Karma, dharma e o Homem-aranha
Karma e dharma são conceitos em geral
associados a reencarnação. Contudo, é possível pensar que esses
princípios podem ter efeito também em uma única vida. Dharma, em bem
poucas palavras, seria algo como a razão da existência de uma pessoa, o
caminho a ser seguido. Karma é um efeito gerado a partir do momento em
que a pessoa foge desse caminho. Agora peguemos Peter Parker, mordido
por uma aranha radiotiva. Ganhou poderes, e logo seu tio Ben avisou: com grandes poderes vêm grandes responsabilidades.
E o que Peter fez? Ignorou isso e passou a fazer fama e dinheiro com
seus poderes, em cima dos palcos de luta livre. Quando um assaltante
passou por ele no corredor, não se deu ao trabalho de tentar detê-lo,
embora para ele fosse muito fácil. Mais tarde, o mesmo assaltante, em
fuga, acabou matando seu tio. Esse foi o primeiro karma gerado na vida
de Peter, um karma com um propósito muito importante: mostrar a Peter
qual era sua missão de vida: ser o Homem-aranha. A partir daí Peter
passou a combater o crime e outras ameaças com seus superpoderes. O
dharma de Peter é ser um super-herói, a paritr do momento em que ganhou
superpoderes.
Esse conceito não se restringe à origem
do herói. Nas histórias do Homem-aranha são constantes os momentos em
que ele pensa em largar o uniforme e levar sua vida, o que seria muito
mais cômodo para ele. Cada um cuida da sua própria vida, por que ele tem
que cuidar das dos demais? Basta ignorar seus poderes, fingir que não
os possui. Esse é o tema central do filme Homem-aranha 2. Entretanto,
como retratado no filme e nos quadrinhos que o inspiraram, toda vez que
Peter tenta abandonar o uniforme o dever o chama. Alguém se fere, uma
ameaça se faz presente, a criminalidade aumenta... Peter é responsável
demais para fechar os olhos para isso. Largar o uniforme lhe traz
desconforto e sofrimento, não é tão fácil quanto ele imaginava.
Novamente, o karma lhe provoca para que volte ao seu dharma, ao seu
caminho, e seja o Homem-aranha mais uma vez.
X-men: preconceito e coexistência
O mote principal das histórias dos X-men
é claro desde o início: preconceitos. Os mutantes são seres que nascem
com superpoderes e por isso são discriminados. Existem outros com
superpoderes, mas só os mutantes são discriminados. Não faz muito
sentido, não é?

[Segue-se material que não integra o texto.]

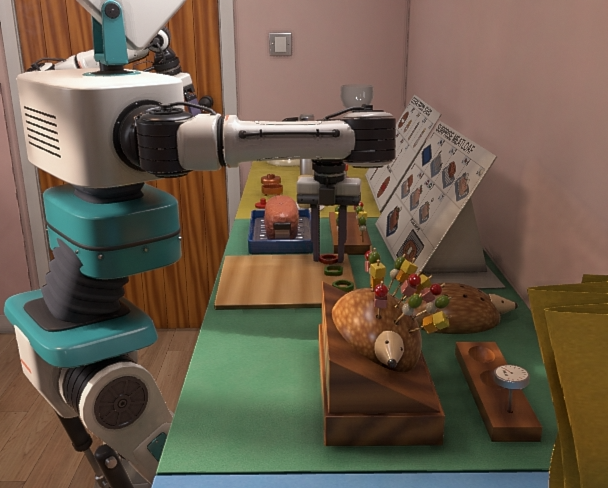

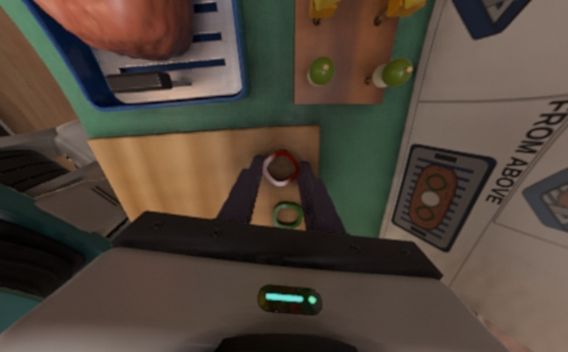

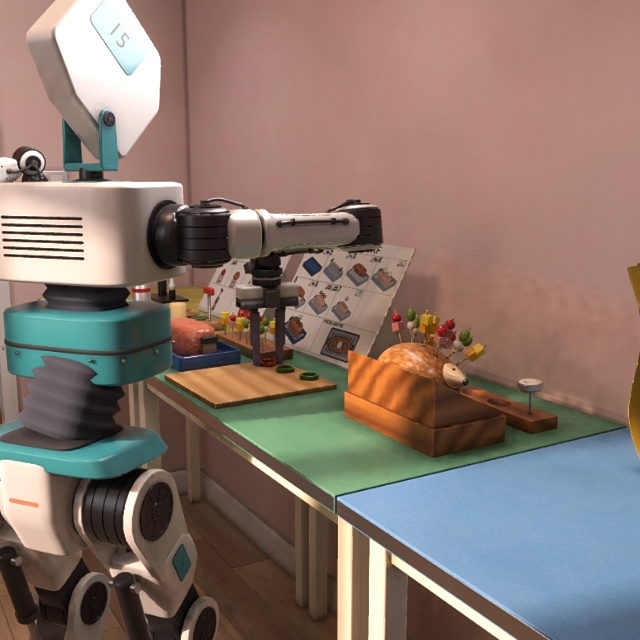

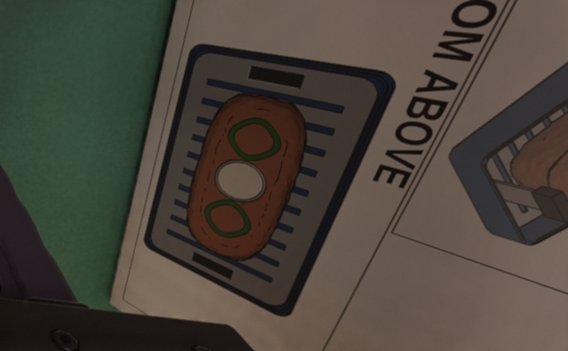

Pois é, o preconceito não é algo que faça muito sentido.
É a rejeição àquilo que é diferente. É uma aversão a algo que é
diferente de você, ou a algo que uma pessoa quer que seja diferente
dela. Que sentido existe no preconceito contra pessoas cuja pela é
negra? Menos do que em relação a pessoas que podem dominar sua mente com
um superpoder, ou destruir sua casa com uma rajada ótica.
Apesar do preconceito, Charles Xavier tem o sonho de uma coexistência
pacífica entre mutantes e humanos sem poderes. Fundou uma escola que
serve de guia para jovens mutantes, onde eles aprendem não apenas a
controlar melhor seus poderes, mas também a ideologia da tolerância, a
concepção da harmonia social. Sem preconceitos, sem conflitos, mesmo que
pessoas normais (não são todas) tentem apedrejar os mutantes nas ruas.

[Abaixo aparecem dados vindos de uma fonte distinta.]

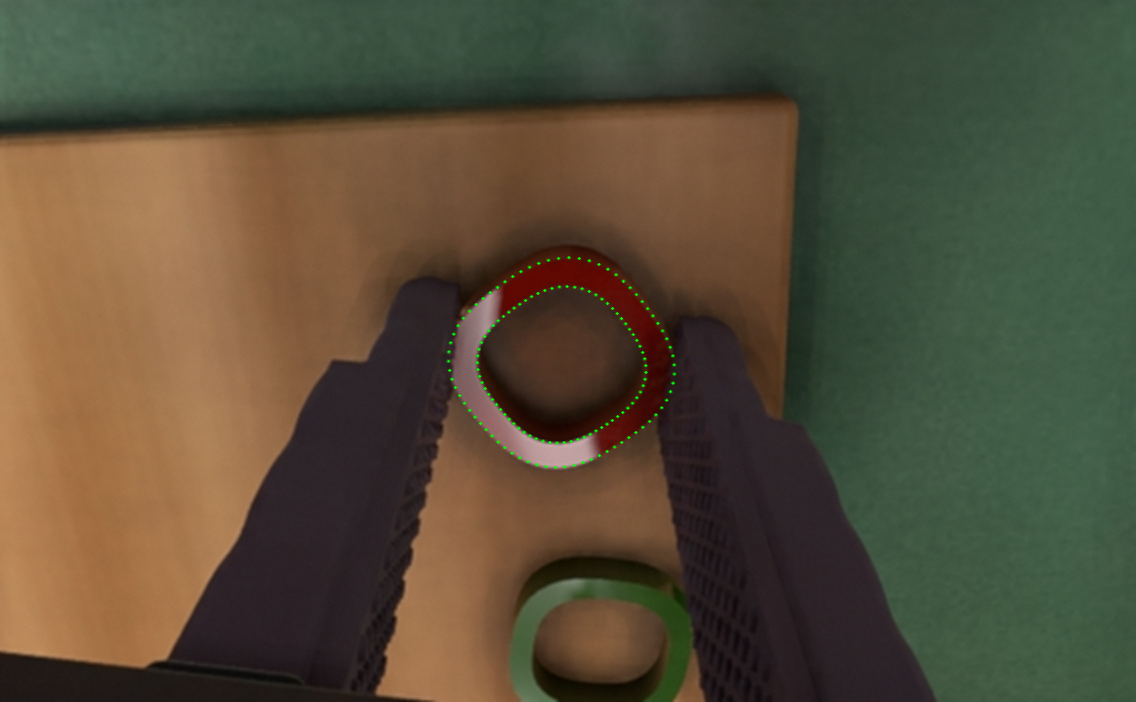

Bater de volta não é solução. Seu arqui-inimigo, Magneto, reage de
maneira antagônica. Para ele, é guerra! Se são atacados, os mutantes
devem atacar de volta, impor-se, lutar pela comando das sociedades, pois
eles, em sua visão, são superiores, o próximo degrau da escala
evolutiva. Em outras palavras, enquanto Xavier é um agente da paz e da
harmonia, Magneto é um agente da guerra e da imposição.
Os vilões também nos ensinam lições
Qual é a importância dos vilões nas
histórias? Por que eles existem? Os heróis nos dão o exemplo a ser
seguido, então os vilões nos demonstram o exemplo a não ser seguido.
Magneto representa um conceito sofisticado de vilão. Não é perverso,
completamente mal. Nem é simples, desses que simplesmente querem dominar
o mundo. Magneto tem um ideal e luta por ele. Em sua visão, não há como
evitar uma guerra entre humanos e mutantes, e por esse motivo é melhor
atacar logo, antes que seja tarde demais. Mais real, não acham? Quando
criança, Eric e sua família sofreram nos campos de concentração nazista
(como retratado na obra ao lado: Magneto - testamento). Isso lhe gerou
um grande trauma e o medo de que acontecesse novamente. A partir do
momento em que desenvolveu seus poderes, tomou como meta que nunca mais
seria subjugado. Assim, quando a população e o governo, procurando um
bode expiatório, passaram a perseguir mutantes, Magneto passou a atacar a
sociedade. Sem perceber, Magneto se tornou aquilo que mais temia. Se
Hitler é quem personifica o nazismo, com seu discurso de superioridade
racial, Magneto tornou-se exatamente o que mais odiava, pregando o
discurso da superioridade mutante.
Vilões simples, que são essencialmente
maus ou elaboram planos de dominação mundial, são fáceis de se perceber,
e é muito difícil que nos identifiquemos com eles. Por outro lado,
quando se analisa Magneto e outros vilões mais elaborados, nós podemos
ver como uma pessoa pode se tornar um vilão sem querer, sem perceber.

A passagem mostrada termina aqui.